Caiaphas, High Priest of the Roman province of Judea, AD 18 – 36
Lazarus of Bethany, restored to life by Jesus four days after his death
Saul of Tarsus, persecutor of the early disciples of Jesus, later revered as St Paul
Jesus of Nazareth
They were in the garden, under the cypress tree. Its shade helped against the Sun, but did nothing to cool their heads.
‘We can’t let him live. We just can’t,’ said Caiaphas. Passover was coming. Jerusalem was about to welcome nearly a million pilgrims. I can’t have my authority challenged.
‘There are ways,’ said Saul. Blasphemy. Must be dealt with.
‘Find him, and bring him to me,’ said Caiaphas.
He was sitting on a wooden bench. The Sun was warm to his cold pale face. There was a piece of napkin hanging from his cheek. The skin hadn’t healed completely.
‘I still can’t believe it,’ said Lazarus. His hand was still wrapped in linen. It was holding a cup, and it was shaking almost imperceptibly.
‘Tell me again,’ said Saul. He was fighting a memory. The smell of the balm of Gilead was strong.
‘He had promised me. I didn’t listen,’ said Lazarus.
‘It wasn’t what you’d hoped for, was it?’ Saul said. Women would wear the perfume. But it wasn’t seducing him, it was suffocating him.
‘I did try to do right,’ said Lazarus. ‘Followed the word of...

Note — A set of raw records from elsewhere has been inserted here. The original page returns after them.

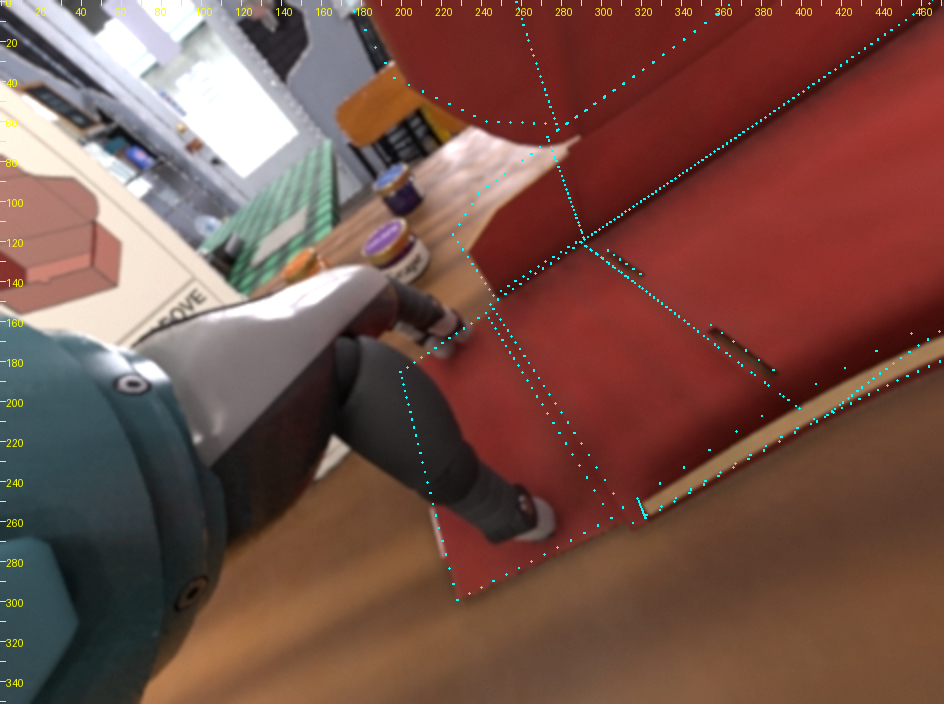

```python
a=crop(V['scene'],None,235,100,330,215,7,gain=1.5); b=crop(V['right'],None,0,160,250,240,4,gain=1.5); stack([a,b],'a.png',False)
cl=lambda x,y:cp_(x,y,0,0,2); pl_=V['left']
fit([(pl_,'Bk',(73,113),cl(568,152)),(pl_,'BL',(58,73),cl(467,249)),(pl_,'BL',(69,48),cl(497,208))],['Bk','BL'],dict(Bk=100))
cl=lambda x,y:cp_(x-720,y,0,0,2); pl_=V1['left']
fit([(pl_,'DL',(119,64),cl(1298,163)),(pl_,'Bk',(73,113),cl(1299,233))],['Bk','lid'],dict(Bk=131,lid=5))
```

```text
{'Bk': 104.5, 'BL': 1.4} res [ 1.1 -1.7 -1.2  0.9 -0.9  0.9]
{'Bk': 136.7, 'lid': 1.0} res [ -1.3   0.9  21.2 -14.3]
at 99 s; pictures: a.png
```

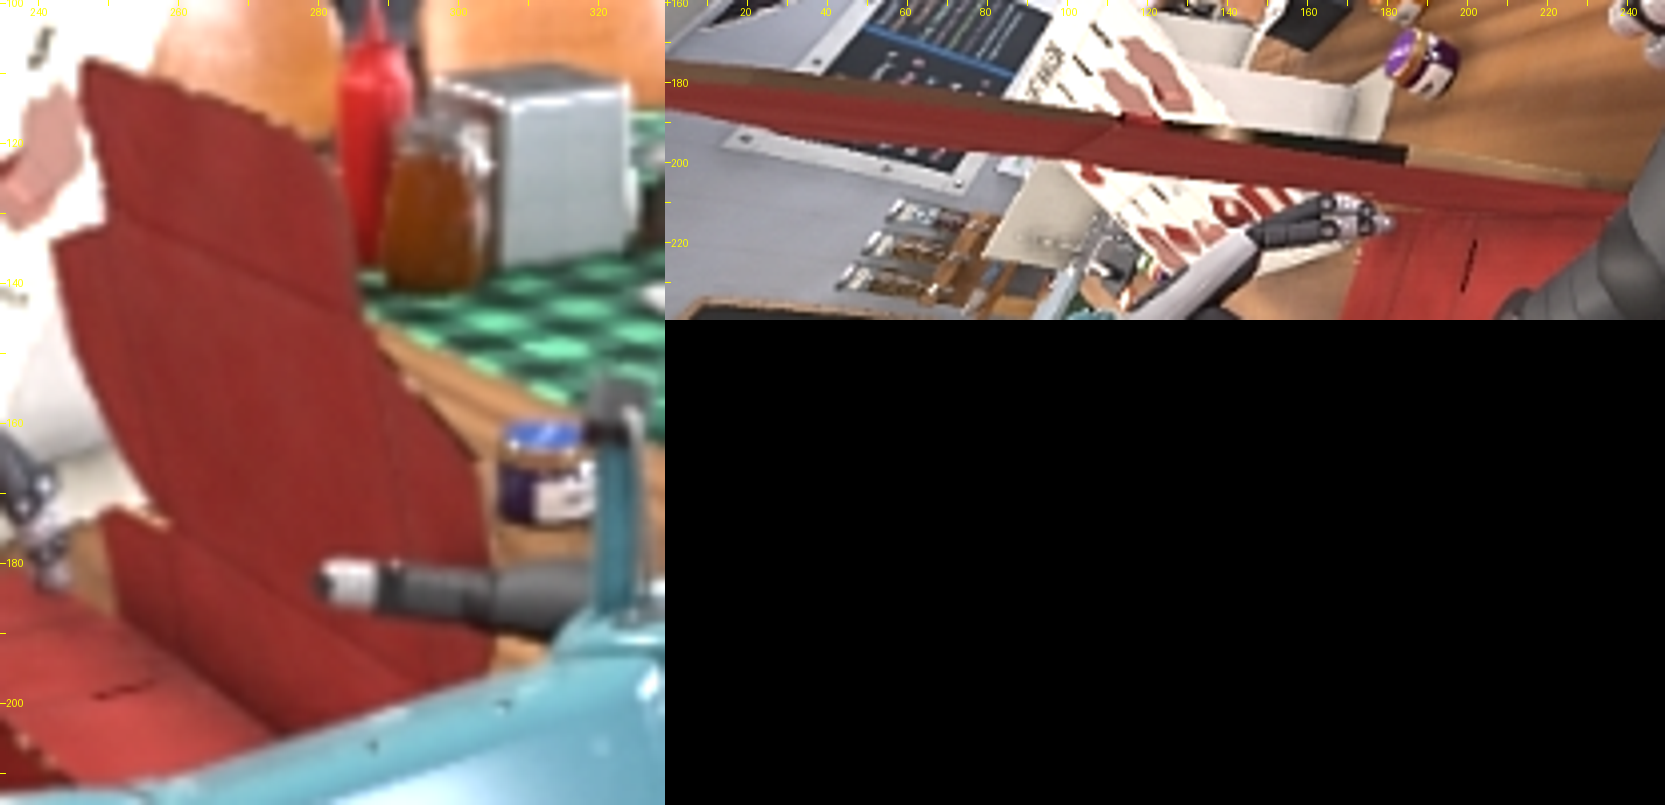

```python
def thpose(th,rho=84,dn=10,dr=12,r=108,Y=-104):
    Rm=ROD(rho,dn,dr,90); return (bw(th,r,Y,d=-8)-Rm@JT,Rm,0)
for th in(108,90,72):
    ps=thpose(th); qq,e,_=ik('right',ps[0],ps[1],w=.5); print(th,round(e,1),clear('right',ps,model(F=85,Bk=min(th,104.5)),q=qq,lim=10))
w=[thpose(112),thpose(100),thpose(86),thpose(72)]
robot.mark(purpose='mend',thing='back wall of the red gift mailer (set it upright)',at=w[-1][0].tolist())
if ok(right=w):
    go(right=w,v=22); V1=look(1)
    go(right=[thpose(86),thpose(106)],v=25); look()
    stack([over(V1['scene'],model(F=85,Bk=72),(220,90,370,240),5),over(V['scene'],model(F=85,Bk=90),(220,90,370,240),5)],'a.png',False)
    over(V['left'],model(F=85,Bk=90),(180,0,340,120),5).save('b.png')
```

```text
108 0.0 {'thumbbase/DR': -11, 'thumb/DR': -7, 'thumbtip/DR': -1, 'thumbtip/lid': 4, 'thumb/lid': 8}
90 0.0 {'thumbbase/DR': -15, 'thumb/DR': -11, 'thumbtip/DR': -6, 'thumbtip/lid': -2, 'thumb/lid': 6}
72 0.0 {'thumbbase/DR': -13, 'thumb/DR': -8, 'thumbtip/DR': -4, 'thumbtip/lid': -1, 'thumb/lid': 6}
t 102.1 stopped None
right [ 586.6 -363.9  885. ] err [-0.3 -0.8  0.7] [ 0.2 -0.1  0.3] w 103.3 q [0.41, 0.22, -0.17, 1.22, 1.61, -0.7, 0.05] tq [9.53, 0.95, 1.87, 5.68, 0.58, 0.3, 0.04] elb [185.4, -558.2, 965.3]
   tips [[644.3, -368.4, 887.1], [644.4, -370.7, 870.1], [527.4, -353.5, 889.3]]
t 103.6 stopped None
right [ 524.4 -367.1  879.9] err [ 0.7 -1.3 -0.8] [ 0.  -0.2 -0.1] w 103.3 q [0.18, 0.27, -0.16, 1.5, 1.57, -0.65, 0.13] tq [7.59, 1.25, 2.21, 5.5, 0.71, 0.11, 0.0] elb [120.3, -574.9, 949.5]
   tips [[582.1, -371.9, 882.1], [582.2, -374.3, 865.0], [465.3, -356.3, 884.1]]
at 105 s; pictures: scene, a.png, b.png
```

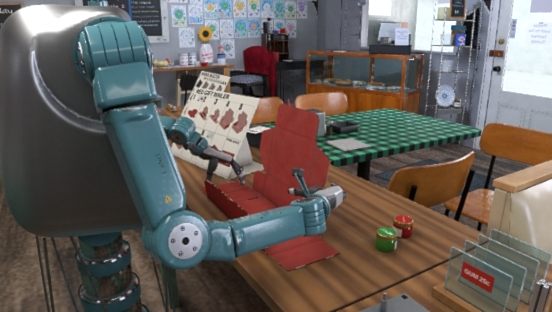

’Saul was thinking about aunt Martha. He’d been a little boy. One evening he came back home. He was hot and tired. Found his mother and some old women from the nearby village fussing around her. Why were they putting cloths on her? Why wasn’t she moving? And what was that smell? He would never forget it. And Lazarus smelled just like aunt Martha that day. The balm of Gilead. The smell of death. Had he really come back?
‘You must tell him. He has to know,’ said Saul.
Lazarus said nothing. All this talk had exhausted him.
‘Why isn’t he with you?’ Caiaphas said.
‘I thought I should first tell you,’ said Saul.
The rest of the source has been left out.